Support First Things by turning your adblocker off or by making a  donation. Thanks!

Soft Patriarchs, New Men: How Christianity Shapes Fathers and Husbands
by W. Bradford Wilcox
University of Chicago Press, 328 pp. $20 paper

In the imaginations of feminists and their admirers in the media and intelligentsia, there lurks a kind of bogeyman”the conservative Christian man”a neanderthalic creature who, if he does not regularly beat his wife black-and-blue in the name of God, at least keeps her in her proper place, the kitchen, preferably shoeless and perpetually gestating.

We see this monster in Margaret Atwood’s novel The Handmaid’s Tale , where a theocratic patriarchy forbids women to read books, and we see him in the movie Kinsey , in which the future sexologist’s pompous, teetotaling, Bible-wielding father (played by the massive-browed John Lithgow) cows his wife at the dinner table and disowns his son for daring to attend a different college from the one where dad teaches.
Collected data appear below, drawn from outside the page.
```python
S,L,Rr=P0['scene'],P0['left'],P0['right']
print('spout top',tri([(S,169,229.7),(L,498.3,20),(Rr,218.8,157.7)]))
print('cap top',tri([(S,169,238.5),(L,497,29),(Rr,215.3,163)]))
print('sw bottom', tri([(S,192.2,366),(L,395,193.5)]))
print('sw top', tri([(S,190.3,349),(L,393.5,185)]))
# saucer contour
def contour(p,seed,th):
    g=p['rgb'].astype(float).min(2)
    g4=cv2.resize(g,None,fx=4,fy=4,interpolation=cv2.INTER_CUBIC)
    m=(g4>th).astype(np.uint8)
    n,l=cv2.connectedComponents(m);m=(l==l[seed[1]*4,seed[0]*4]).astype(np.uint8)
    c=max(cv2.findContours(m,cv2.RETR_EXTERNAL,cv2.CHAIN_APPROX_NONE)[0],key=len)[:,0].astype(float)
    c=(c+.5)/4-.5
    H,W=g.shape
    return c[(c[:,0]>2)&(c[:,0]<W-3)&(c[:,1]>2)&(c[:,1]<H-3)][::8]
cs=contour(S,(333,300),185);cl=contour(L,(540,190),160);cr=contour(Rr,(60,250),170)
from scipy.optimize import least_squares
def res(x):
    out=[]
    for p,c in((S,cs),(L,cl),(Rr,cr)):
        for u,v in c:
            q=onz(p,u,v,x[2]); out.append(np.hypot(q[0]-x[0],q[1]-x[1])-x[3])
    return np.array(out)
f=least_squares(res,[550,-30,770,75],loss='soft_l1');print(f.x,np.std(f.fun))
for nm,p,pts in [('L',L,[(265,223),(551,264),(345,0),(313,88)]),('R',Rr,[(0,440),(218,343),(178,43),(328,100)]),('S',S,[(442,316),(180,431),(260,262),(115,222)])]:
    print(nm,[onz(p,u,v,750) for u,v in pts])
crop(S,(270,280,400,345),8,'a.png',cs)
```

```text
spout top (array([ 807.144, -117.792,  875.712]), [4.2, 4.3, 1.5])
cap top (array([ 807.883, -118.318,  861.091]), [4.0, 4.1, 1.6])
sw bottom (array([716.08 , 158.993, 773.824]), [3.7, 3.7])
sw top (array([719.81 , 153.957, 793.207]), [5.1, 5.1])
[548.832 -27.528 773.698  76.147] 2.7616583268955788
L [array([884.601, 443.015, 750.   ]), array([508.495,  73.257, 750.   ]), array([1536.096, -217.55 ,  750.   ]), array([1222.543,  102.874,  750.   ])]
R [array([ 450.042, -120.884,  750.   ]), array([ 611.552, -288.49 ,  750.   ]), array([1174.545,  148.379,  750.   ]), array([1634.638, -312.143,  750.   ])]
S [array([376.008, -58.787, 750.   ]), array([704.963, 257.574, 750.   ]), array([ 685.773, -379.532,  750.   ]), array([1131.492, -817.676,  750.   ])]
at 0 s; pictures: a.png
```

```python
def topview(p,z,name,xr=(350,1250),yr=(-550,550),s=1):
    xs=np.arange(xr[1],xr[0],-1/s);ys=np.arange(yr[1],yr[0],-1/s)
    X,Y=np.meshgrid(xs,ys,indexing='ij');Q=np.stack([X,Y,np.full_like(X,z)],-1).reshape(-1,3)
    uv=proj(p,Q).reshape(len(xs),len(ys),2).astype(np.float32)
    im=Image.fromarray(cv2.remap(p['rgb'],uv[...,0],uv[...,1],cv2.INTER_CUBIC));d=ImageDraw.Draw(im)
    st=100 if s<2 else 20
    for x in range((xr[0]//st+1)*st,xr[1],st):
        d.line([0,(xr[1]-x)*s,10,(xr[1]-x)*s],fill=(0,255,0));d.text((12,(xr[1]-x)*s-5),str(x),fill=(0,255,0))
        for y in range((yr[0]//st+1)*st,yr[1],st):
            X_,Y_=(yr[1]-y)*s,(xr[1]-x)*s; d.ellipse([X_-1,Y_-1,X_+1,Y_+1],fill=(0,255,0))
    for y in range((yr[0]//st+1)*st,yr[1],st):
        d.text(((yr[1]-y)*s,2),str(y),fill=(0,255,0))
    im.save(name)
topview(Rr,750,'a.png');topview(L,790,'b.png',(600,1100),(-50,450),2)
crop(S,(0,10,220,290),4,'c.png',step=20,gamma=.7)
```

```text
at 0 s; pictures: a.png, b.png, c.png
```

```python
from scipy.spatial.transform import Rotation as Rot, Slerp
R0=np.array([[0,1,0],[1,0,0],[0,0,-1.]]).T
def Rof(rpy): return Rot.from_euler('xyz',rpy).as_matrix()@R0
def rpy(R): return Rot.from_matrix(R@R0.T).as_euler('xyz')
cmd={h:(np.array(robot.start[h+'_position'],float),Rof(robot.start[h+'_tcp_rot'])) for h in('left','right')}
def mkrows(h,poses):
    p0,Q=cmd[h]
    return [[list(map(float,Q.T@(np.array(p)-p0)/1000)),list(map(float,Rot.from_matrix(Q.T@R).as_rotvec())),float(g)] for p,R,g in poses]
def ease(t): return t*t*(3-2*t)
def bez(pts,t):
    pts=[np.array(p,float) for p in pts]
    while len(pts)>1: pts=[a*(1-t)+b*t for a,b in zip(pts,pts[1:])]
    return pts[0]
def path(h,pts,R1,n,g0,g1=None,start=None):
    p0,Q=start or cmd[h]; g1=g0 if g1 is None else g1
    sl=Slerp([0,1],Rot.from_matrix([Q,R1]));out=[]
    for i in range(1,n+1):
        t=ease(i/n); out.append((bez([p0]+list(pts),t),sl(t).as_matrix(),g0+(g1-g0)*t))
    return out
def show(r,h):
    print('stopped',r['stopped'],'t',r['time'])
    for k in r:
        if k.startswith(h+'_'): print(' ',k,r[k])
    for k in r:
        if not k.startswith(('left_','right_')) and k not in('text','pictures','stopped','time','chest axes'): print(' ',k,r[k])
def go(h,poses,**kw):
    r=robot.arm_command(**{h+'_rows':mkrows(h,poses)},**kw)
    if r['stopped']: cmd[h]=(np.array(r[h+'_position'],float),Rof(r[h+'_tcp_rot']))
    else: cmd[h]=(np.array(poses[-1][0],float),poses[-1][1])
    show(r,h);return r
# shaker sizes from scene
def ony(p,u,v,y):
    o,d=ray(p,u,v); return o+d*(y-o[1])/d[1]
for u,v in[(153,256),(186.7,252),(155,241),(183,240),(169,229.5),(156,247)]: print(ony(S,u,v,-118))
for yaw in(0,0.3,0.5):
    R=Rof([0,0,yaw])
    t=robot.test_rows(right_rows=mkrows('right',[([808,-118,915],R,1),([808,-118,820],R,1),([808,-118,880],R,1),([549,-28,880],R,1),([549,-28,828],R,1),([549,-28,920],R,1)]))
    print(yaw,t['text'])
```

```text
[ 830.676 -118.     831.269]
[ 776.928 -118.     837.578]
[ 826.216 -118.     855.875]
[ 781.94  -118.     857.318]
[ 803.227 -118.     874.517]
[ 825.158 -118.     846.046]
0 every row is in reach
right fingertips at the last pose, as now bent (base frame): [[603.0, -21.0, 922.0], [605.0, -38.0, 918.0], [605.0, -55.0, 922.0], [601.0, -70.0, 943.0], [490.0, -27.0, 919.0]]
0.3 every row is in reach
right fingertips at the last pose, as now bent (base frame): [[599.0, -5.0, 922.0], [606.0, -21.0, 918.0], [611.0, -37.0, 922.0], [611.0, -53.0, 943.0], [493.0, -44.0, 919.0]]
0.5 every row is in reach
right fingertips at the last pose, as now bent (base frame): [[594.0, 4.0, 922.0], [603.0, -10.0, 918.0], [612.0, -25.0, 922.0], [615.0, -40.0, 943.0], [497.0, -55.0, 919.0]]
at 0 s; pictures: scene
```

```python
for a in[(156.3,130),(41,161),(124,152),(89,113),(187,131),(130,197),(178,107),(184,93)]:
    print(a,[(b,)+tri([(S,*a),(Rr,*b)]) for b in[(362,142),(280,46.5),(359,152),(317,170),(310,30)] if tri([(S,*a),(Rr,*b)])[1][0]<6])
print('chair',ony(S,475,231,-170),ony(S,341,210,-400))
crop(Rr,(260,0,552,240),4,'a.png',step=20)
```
We hear the evangelical Promise Keepers movement de-nounced by Patricia Ireland of the National Organization for Women as a “feel-good form of male supremacy” designed to “keep women in the back seat.” And when the Southern Baptists issued a statement in 1998 affirming the father’s headship of the family as defined in the New Testament letters of Paul of Tarsus, we heard journalists Cokie Roberts and Steve Roberts warning the nation that this sort of thing could “lead to abuse, both physical and emotional.”

Soft Patriarchs, New Men by W. Bradford Wilcox, a young sociologist of religion at the University of Virginia, is a study of the actual surveyed attitudes and practices of the married men of the so-called “religious right” that turns this stereotype on its head. Wilcox reports that Christian conservative fathers, at least the ones who attend church frequently, are actually far more affectionate with and emotionally invested in their wives and children than are their counterparts among either mainline Protestants or the unchurched. They are patriarchs, says Wilcox, with a “traditional, authority-minded approach to parenting,” but they are soft patriarchs (more akin, shall we say, to Ned Flanders in “The Simpsons” than to the Commander in Atwood’s novel). Wilcox concludes”and this is richly ironic”that Christian conservative fathers display many of the qualities of the sensitive, thoroughly domesticated “iconic new man” whom the feminists lionize.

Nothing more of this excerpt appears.